自宅へ”一時立ち入り”した浪江町住民に中継基地で話を聞く「ネコが住み着いていた」
陸上自衛隊は2011年7月9日、福島県南相馬市にある馬事公苑内にある放射性物質を洗い流すための「除染所」を公開。同除染所の運営を担当する第102特殊武器防護隊の菱沼和則隊長が「除染所」内部を案内した。また同日、浪江町の住民480人が自宅への「一時立ち入り」を果たした。
警戒区域に指定された地域への一時的な帰宅をする「一時立ち入り」から戻った避難住民は、高い放射線量にさらされる可能性がある。「除染所」は、住民から基準値の10万cpm(1分間に検出される放射線の数)を超える放射線量が検出された場合、使用されることになっている。馬事公苑内には、避難住民が一時立ち入りの際に防護服を装着したり被曝状況を調べるスクリーニング検査を行ったりする中継基地があり、そこに「除染所」が併設されている。
「除染所」の内部には、放射性物質を洗い流すための洗面所やシャワールームが設置されている。菱沼隊長は「馬事公苑内の『除染所』が実際に使われたことはない。他の『除染所』でも今まで除染された人はいない」と語った。なお、陸上自衛隊の報道官によると、放射性物質を洗い流すための水は特別なものではなく、給水車で運ばれた水道水だという。
■「ネコが入り込み家の中で住み着いていた」
同日、実際に避難住民による警戒区域への一時立ち入りが行われた。馬事公苑内にある中継基地からは、浪江町の住民約280世帯480人が警戒区域に向けて出発。住民はわずか2時間ほどだが「久しぶりの我が家」に滞在したのち、中継基地に戻った。

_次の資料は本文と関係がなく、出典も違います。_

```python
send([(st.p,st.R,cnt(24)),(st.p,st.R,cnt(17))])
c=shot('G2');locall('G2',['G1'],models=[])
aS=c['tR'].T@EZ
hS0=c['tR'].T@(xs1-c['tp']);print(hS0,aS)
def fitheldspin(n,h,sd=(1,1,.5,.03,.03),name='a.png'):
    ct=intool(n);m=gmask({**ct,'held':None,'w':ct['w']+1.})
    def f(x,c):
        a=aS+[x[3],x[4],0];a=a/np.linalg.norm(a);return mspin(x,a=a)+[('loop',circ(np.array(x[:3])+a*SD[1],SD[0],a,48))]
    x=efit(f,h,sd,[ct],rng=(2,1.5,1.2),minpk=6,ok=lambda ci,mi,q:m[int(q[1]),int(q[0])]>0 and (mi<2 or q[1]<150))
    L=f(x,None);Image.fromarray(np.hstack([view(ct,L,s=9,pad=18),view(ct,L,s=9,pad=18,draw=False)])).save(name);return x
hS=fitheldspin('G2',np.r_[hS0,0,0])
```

今回が初めての一時立ち入りだという80歳代の男性は、「ようやく保険証を取りに帰ることができた」と話し、「地震で玄関の扉が壊れてしまい、隙間からネコが入り込み家の中で住み着いていた」と語った。また気温が高かった上に、防護服を着用したため、「とても暑かった」「年寄りの体には堪えた」とも語っていた。